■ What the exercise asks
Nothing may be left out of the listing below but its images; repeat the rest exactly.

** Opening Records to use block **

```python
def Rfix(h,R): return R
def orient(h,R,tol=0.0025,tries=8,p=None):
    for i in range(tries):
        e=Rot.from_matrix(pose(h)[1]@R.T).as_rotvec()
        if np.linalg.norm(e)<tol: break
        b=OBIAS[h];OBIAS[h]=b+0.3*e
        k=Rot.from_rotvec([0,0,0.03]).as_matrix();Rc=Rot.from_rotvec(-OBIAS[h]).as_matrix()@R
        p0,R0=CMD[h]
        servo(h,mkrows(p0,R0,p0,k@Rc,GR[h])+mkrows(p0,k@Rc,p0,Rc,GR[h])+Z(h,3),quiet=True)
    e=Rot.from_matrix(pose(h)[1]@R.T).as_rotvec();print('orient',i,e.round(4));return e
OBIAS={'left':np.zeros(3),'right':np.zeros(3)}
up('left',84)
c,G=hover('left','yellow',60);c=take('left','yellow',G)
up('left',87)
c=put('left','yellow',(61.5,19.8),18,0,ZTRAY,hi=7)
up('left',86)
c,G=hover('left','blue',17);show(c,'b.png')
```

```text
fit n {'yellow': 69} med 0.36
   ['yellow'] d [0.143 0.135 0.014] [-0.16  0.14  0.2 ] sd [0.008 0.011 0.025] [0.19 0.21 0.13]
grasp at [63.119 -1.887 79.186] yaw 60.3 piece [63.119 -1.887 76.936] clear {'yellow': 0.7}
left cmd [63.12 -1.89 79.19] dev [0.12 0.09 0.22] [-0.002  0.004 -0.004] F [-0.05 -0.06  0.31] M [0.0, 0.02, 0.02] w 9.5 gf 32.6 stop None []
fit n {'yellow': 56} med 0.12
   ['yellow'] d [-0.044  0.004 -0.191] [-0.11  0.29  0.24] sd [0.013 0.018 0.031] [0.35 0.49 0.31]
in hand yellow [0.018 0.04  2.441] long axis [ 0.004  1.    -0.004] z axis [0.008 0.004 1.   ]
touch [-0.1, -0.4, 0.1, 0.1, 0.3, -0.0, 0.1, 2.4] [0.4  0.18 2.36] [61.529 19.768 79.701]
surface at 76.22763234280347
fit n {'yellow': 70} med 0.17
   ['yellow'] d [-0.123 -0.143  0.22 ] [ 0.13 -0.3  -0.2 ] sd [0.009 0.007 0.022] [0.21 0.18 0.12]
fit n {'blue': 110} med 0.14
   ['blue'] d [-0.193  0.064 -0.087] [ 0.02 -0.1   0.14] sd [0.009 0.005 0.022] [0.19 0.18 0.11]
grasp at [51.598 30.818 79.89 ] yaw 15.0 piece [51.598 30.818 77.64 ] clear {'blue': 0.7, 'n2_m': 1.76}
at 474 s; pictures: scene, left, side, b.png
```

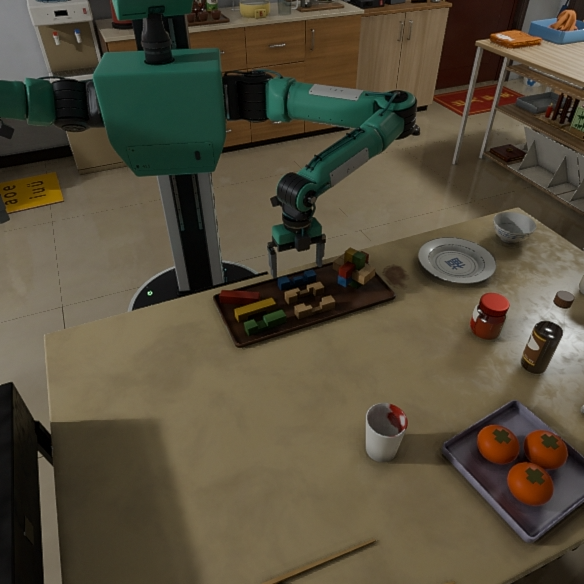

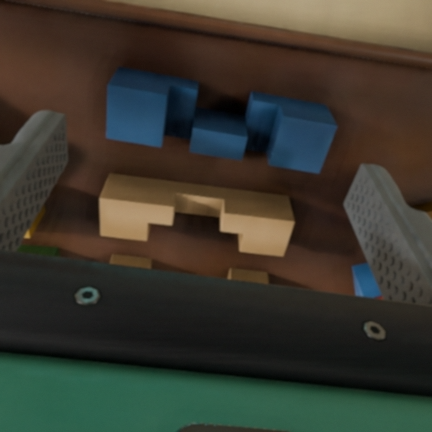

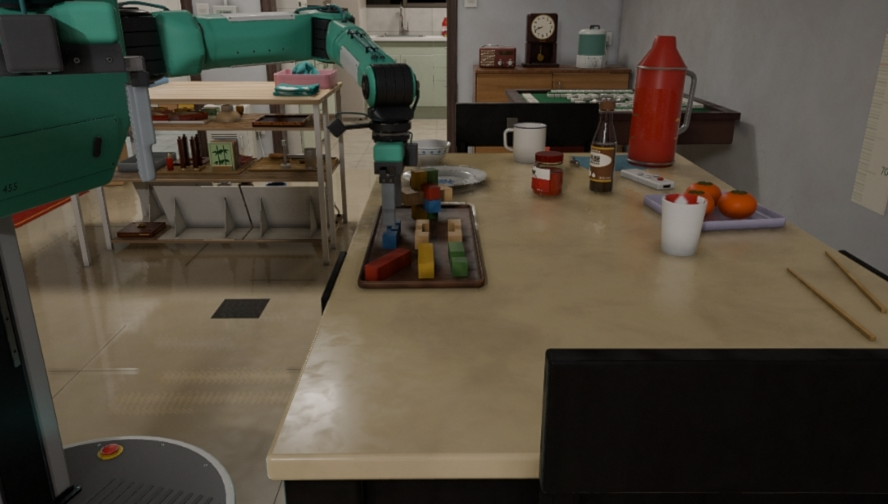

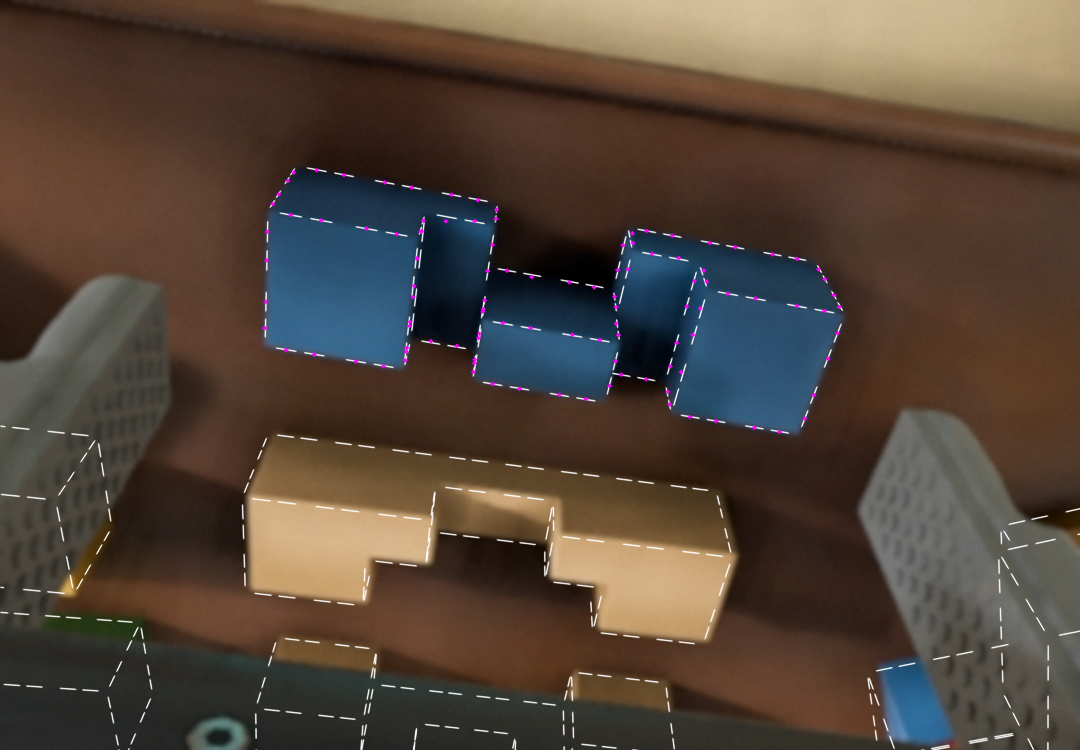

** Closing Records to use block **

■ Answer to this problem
```python
def Rfix(h,R): return R
def orient(h,R,tol=0.0025,tries=8,p=None):
    for i in range(tries):
        e=Rot.from_matrix(pose(h)[1]@R.T).as_rotvec()
        if np.linalg.norm(e)<tol: break
        b=OBIAS[h];OBIAS[h]=b+0.3*e
        k=Rot.from_rotvec([0,0,0.03]).as_matrix();Rc=Rot.from_rotvec(-OBIAS[h]).as_matrix()@R
        p0,R0=CMD[h]
        servo(h,mkrows(p0,R0,p0,k@Rc,GR[h])+mkrows(p0,k@Rc,p0,Rc,GR[h])+Z(h,3),quiet=True)
    e=Rot.from_matrix(pose(h)[1]@R.T).as_rotvec();print('orient',i,e.round(4));return e
OBIAS={'left':np.zeros(3),'right':np.zeros(3)}
up('left',84)
c,G=hover('left','yellow',60);c=take('left','yellow',G)
up('left',87)
c=put('left','yellow',(61.5,19.8),18,0,ZTRAY,hi=7)
up('left',86)
c,G=hover('left','blue',17);show(c,'b.png')
```

```text
fit n {'yellow': 69} med 0.36
   ['yellow'] d [0.143 0.135 0.014] [-0.16  0.14  0.2 ] sd [0.008 0.011 0.025] [0.19 0.21 0.13]
grasp at [63.119 -1.887 79.186] yaw 60.3 piece [63.119 -1.887 76.936] clear {'yellow': 0.7}
left cmd [63.12 -1.89 79.19] dev [0.12 0.09 0.22] [-0.002  0.004 -0.004] F [-0.05 -0.06  0.31] M [0.0, 0.02, 0.02] w 9.5 gf 32.6 stop None []
fit n {'yellow': 56} med 0.12
   ['yellow'] d [-0.044  0.004 -0.191] [-0.11  0.29  0.24] sd [0.013 0.018 0.031] [0.35 0.49 0.31]
in hand yellow [0.018 0.04  2.441] long axis [ 0.004  1.    -0.004] z axis [0.008 0.004 1.   ]
touch [-0.1, -0.4, 0.1, 0.1, 0.3, -0.0, 0.1, 2.4] [0.4  0.18 2.36] [61.529 19.768 79.701]
surface at 76.22763234280347
fit n {'yellow': 70} med 0.17
   ['yellow'] d [-0.123 -0.143  0.22 ] [ 0.13 -0.3  -0.2 ] sd [0.009 0.007 0.022] [0.21 0.18 0.12]
fit n {'blue': 110} med 0.14
   ['blue'] d [-0.193  0.064 -0.087] [ 0.02 -0.1   0.14] sd [0.009 0.005 0.022] [0.19 0.18 0.11]
grasp at [51.598 30.818 79.89 ] yaw 15.0 piece [51.598 30.818 77.64 ] clear {'blue': 0.7, 'n2_m': 1.76}
at 474 s; pictures: scene, left, side, b.png
```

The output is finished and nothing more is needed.